Silicon Valley's largest accelerator is looking for carbon-sucking technologies — including one that could become 'the largest infrastructure project ever'

Earlier this week, Y Combinator, which has backed companies like Airbnb and Reddit, put out a request for startups working on technology that can remove carbon dioxide from the atmosphere.

"It's time to invest and avidly pursue a new wave of technological solutions to this problem — including those that are risky, unproven, even unlikely to work," Y Combinator's website says.

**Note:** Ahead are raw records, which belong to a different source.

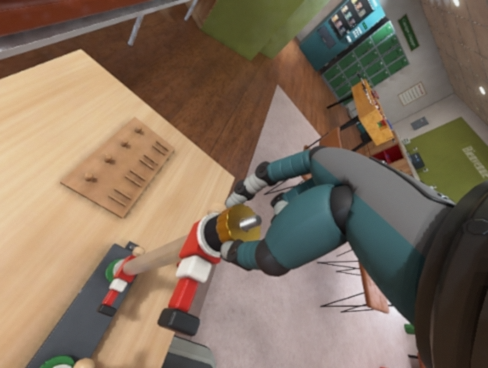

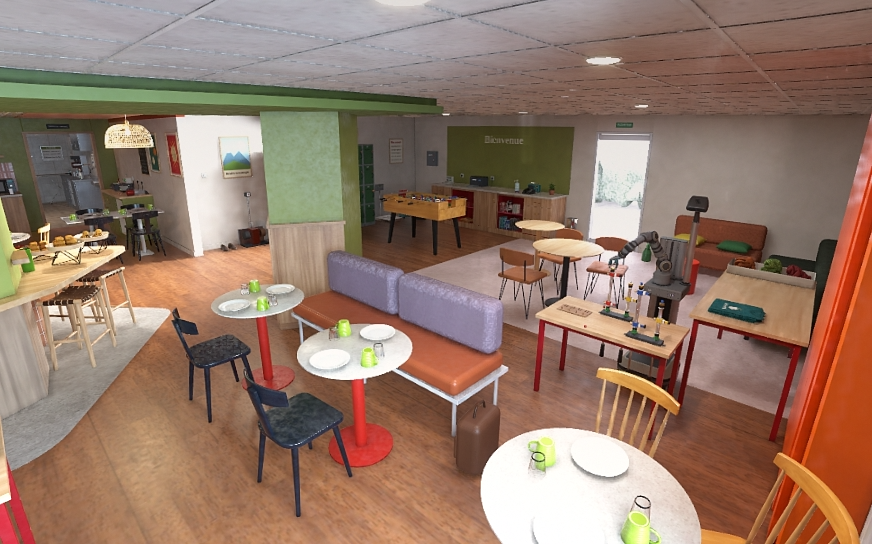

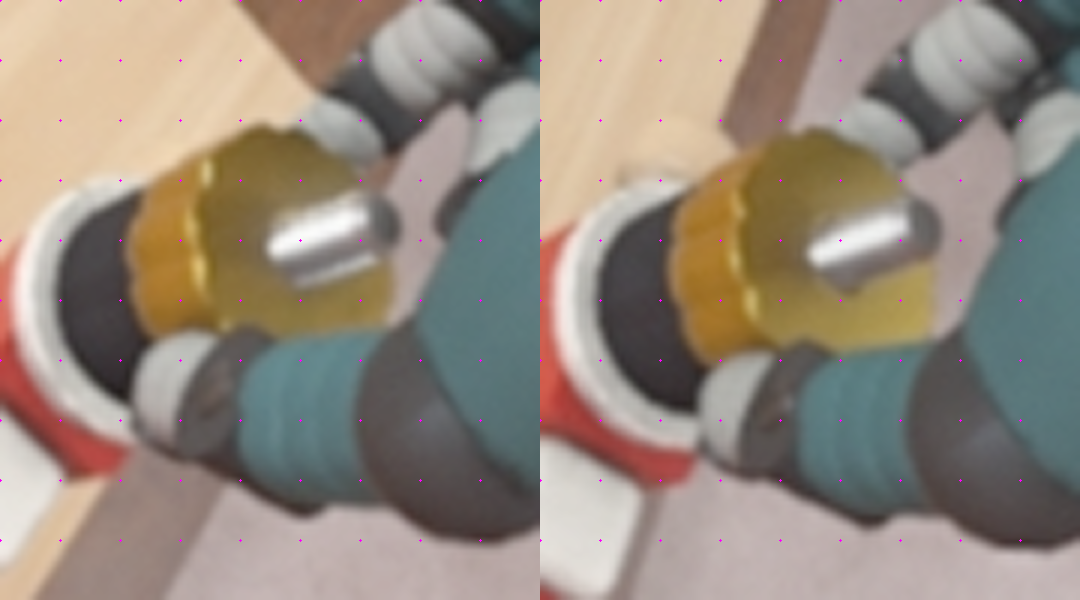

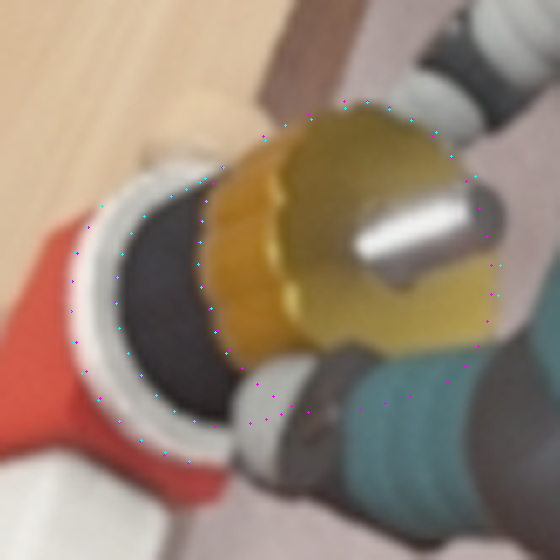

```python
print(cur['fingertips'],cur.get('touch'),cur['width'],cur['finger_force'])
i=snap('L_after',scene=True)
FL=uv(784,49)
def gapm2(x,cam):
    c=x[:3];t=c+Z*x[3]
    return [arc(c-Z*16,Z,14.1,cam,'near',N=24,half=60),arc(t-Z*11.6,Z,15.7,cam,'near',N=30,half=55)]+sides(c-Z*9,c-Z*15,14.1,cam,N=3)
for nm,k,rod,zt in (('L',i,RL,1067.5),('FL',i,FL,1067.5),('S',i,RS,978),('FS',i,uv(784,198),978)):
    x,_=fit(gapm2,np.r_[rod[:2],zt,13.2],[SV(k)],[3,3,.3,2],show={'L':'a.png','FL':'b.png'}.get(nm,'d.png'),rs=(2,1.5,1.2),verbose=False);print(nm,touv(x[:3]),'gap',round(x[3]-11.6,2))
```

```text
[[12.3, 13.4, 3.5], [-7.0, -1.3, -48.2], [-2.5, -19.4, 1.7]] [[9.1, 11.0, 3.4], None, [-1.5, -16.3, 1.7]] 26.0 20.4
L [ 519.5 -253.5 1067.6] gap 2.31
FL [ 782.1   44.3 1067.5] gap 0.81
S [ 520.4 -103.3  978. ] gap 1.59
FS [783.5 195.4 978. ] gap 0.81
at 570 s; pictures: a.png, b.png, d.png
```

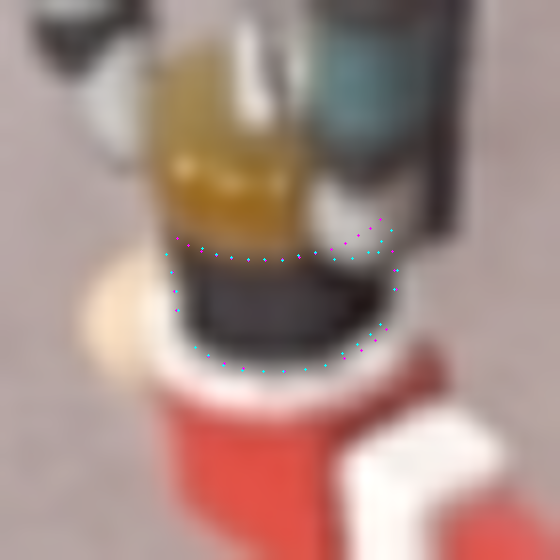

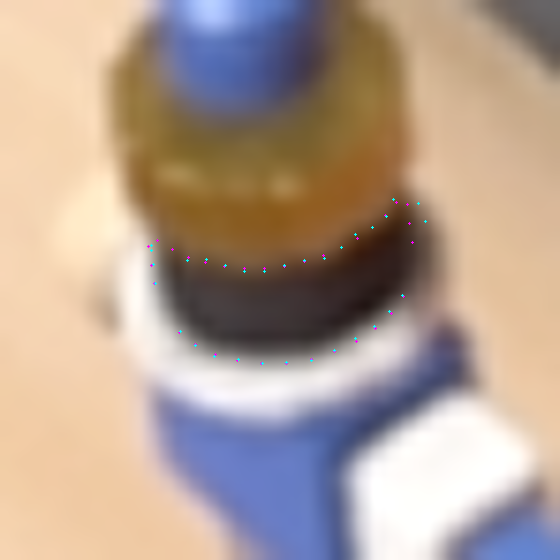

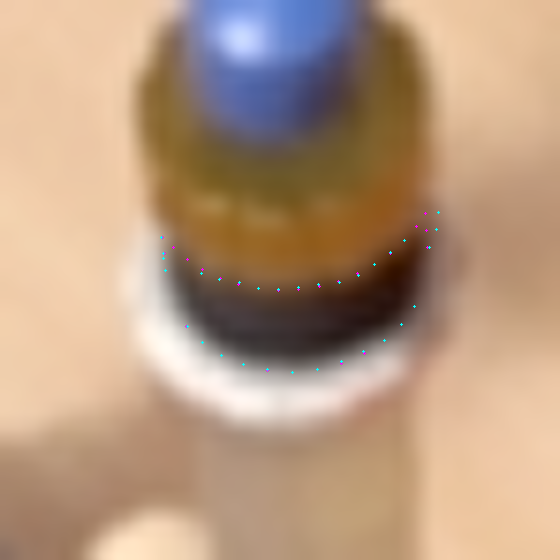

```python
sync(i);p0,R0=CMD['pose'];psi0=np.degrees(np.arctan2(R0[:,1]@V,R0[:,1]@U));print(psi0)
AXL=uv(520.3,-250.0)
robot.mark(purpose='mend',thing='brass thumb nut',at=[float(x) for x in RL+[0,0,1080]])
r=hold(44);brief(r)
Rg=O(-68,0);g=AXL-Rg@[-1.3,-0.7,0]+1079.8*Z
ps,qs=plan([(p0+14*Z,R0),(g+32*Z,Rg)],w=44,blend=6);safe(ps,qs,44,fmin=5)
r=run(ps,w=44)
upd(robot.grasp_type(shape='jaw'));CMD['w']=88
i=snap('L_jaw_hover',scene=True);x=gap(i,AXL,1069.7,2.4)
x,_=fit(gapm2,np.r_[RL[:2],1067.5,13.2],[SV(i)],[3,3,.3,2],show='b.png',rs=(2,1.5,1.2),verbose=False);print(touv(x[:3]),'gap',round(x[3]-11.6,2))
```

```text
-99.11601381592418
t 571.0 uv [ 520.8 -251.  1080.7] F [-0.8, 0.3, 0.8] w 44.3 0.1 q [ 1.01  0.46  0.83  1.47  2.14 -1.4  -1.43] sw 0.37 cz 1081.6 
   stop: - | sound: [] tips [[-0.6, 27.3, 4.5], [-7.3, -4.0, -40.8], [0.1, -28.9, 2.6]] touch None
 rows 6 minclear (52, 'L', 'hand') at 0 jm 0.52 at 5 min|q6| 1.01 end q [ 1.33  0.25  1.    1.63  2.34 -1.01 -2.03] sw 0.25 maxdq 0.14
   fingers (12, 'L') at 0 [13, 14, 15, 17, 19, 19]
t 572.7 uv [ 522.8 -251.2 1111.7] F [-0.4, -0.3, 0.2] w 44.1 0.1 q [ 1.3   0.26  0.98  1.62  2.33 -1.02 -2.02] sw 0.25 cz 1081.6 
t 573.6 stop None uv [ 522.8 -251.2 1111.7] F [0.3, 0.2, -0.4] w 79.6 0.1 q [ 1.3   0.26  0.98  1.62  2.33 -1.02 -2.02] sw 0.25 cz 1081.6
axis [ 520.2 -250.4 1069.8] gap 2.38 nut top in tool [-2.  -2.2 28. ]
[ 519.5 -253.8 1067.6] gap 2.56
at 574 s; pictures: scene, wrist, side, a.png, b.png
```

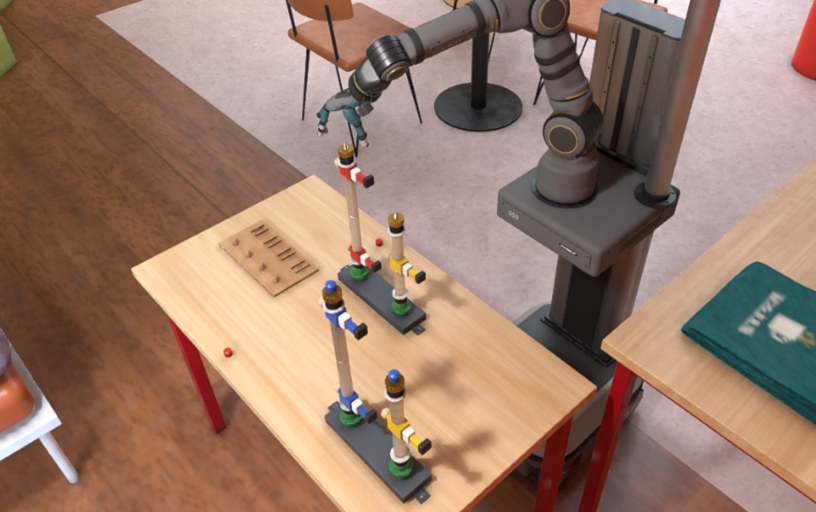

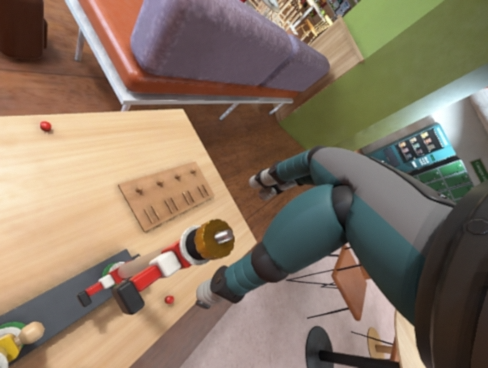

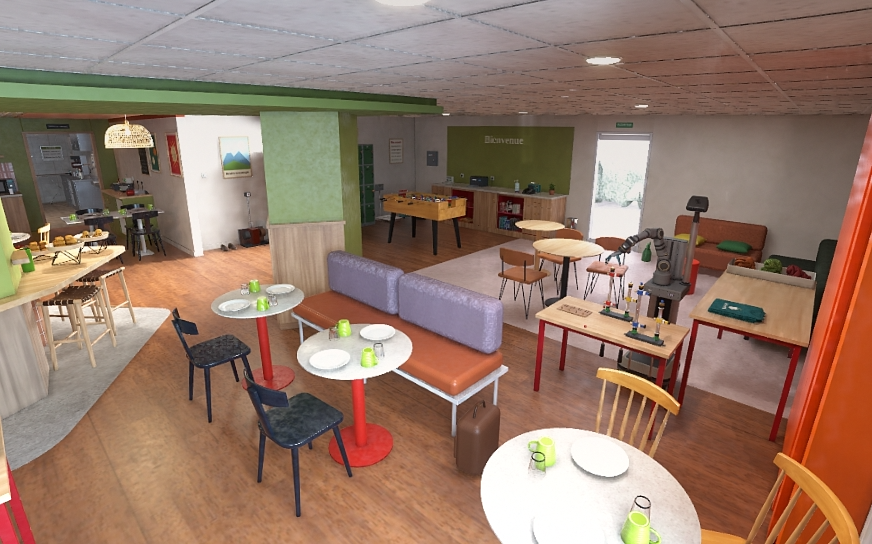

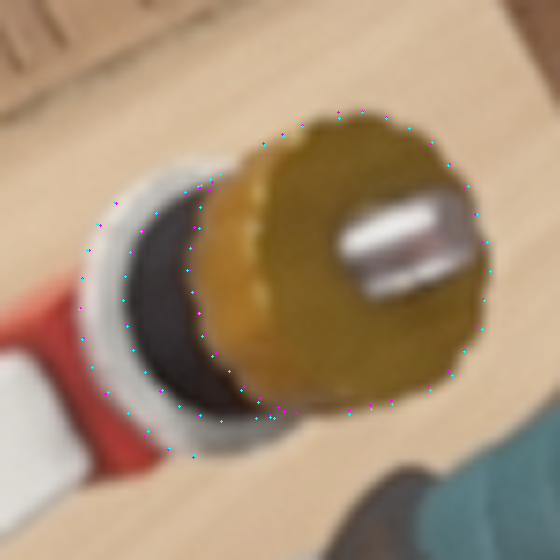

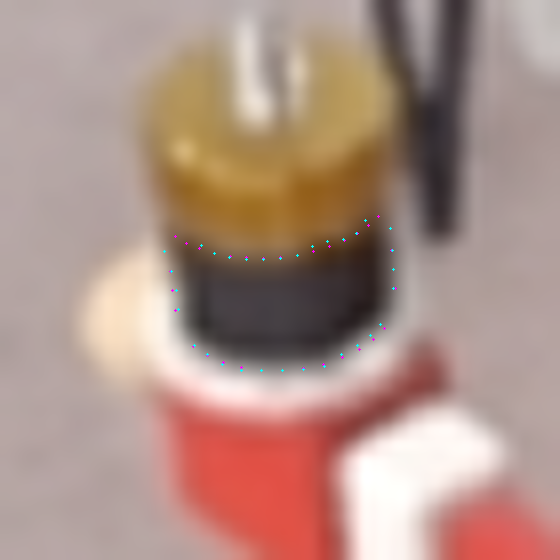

Y Combinator is looking for startups working on four approaches that they acknowledge "straddle the border between very difficult to science fiction" — genetically engineering phytoplankton to turn CO2 into a storage-ready form of carbon, speeding up a natural process in which rocks react with CO2, creating cell-free enzymes that can process carbon, and flooding Earth's deserts to create oases.

Sam Altman, the president of Y Combinator, acknowledged that these ideas are "moonshots," but said that he wants to take an expansive approach to the issue.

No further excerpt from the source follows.